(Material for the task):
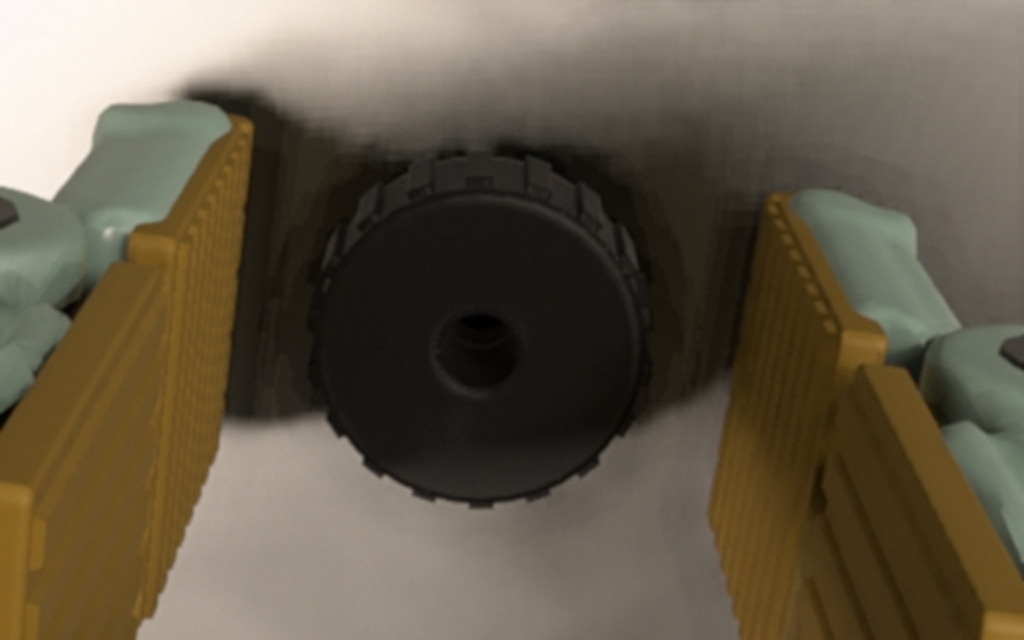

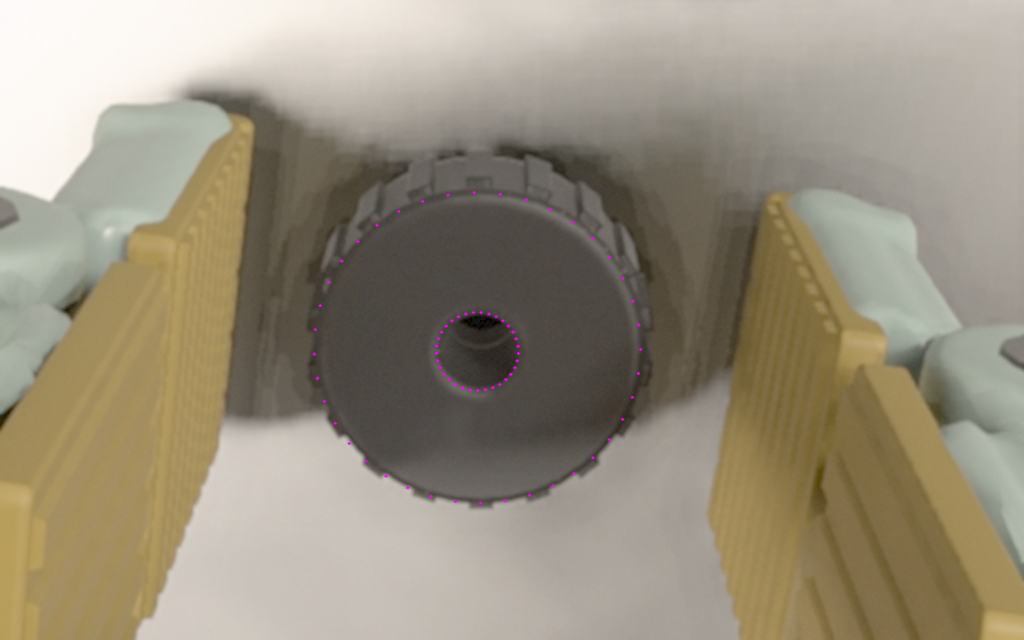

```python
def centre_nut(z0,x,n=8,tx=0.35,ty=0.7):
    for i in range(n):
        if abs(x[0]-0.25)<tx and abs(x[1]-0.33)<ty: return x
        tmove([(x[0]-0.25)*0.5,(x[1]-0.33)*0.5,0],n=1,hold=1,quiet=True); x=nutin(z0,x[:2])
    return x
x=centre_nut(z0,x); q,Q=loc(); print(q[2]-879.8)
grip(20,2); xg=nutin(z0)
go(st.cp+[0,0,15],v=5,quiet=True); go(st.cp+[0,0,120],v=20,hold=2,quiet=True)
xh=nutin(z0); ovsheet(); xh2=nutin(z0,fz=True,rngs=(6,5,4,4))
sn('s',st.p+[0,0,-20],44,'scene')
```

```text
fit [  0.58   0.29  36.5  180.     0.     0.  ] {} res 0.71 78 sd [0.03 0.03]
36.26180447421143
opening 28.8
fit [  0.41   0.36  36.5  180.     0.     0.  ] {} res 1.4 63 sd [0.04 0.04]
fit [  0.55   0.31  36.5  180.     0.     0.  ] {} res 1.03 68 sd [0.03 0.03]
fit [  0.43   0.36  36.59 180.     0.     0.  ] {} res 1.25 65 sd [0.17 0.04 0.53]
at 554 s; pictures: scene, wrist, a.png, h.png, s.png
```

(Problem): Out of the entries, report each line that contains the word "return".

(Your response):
        if abs(x[0]-0.25)<tx and abs(x[1]-0.33)<ty: return x
    return x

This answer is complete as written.